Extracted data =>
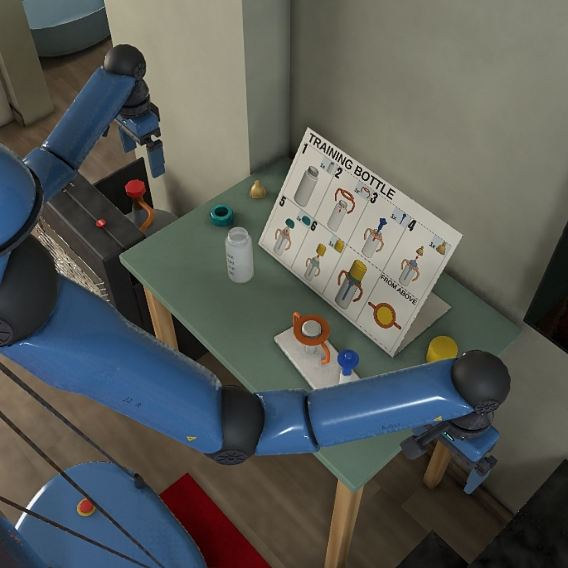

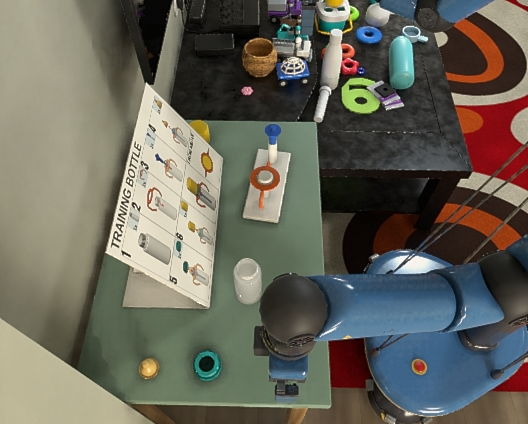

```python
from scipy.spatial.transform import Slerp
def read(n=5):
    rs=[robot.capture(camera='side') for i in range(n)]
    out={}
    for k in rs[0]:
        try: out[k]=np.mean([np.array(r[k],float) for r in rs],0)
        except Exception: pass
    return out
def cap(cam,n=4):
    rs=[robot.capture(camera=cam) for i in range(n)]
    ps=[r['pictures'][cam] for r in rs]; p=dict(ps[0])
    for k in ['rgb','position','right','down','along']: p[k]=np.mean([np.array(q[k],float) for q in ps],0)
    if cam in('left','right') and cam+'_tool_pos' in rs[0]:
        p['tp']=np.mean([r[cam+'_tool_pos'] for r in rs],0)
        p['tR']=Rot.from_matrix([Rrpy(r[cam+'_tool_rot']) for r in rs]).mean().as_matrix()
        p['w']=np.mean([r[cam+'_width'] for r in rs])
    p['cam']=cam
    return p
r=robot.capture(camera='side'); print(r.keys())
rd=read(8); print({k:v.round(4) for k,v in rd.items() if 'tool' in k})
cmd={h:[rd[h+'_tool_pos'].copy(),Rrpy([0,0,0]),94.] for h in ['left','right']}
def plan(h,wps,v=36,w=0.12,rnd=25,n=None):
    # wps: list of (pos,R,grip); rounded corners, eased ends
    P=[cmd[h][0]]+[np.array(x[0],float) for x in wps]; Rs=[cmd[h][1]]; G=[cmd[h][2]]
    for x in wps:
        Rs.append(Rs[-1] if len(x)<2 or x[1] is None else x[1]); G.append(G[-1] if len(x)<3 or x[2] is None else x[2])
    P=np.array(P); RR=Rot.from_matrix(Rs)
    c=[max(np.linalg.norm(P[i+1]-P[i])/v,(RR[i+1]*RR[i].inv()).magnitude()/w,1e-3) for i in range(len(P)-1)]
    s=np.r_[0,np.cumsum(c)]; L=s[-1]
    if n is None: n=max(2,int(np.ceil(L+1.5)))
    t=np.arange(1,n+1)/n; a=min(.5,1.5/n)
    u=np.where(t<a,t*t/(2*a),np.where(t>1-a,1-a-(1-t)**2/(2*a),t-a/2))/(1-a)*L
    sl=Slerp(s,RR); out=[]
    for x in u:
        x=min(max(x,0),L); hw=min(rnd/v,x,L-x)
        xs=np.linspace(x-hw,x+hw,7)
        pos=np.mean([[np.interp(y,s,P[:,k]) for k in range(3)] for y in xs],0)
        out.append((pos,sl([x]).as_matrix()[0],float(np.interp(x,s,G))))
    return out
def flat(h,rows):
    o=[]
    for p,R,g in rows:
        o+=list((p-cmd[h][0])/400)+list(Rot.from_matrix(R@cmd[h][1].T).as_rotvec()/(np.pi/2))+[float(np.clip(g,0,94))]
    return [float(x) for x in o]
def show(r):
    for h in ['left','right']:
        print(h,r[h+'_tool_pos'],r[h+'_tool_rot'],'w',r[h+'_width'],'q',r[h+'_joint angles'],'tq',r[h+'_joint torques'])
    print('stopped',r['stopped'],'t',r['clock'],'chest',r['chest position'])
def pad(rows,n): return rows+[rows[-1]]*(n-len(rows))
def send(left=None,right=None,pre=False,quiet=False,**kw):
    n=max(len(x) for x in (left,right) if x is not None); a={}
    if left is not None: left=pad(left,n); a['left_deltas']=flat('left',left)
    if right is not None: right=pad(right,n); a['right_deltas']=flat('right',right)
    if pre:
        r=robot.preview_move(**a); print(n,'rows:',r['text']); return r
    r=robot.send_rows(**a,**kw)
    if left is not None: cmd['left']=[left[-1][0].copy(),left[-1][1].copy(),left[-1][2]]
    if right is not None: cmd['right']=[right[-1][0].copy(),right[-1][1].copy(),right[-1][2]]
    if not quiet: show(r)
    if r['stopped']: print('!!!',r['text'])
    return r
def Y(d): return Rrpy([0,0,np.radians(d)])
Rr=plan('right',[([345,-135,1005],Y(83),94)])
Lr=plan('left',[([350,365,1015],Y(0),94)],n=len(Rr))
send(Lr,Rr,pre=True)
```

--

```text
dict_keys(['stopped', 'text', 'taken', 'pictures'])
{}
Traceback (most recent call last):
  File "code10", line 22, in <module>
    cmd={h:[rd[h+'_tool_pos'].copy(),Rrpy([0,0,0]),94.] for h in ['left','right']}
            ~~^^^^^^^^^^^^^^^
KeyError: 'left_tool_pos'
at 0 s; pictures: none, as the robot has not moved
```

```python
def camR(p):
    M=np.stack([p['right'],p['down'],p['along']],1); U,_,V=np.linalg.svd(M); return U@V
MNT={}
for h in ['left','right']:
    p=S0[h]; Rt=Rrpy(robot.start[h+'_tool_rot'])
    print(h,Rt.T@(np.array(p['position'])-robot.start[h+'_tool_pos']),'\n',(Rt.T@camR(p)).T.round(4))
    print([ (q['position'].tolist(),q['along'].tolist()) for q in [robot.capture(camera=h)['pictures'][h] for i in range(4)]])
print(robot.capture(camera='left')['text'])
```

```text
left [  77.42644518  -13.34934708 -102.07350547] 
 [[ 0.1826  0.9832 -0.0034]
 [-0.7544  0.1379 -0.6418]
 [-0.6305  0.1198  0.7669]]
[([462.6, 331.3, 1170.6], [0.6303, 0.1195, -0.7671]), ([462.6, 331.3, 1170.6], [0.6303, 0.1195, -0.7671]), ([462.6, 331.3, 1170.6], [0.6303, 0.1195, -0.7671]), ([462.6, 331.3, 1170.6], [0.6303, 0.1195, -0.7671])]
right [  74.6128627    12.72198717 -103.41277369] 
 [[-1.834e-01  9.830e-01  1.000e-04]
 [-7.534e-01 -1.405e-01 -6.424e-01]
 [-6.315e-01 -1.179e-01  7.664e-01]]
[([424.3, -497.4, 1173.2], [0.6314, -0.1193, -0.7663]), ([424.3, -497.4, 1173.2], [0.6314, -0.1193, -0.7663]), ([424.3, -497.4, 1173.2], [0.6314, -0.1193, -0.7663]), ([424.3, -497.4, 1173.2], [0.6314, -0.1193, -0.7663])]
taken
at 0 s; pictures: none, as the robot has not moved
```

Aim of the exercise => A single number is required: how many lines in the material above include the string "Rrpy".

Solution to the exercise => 5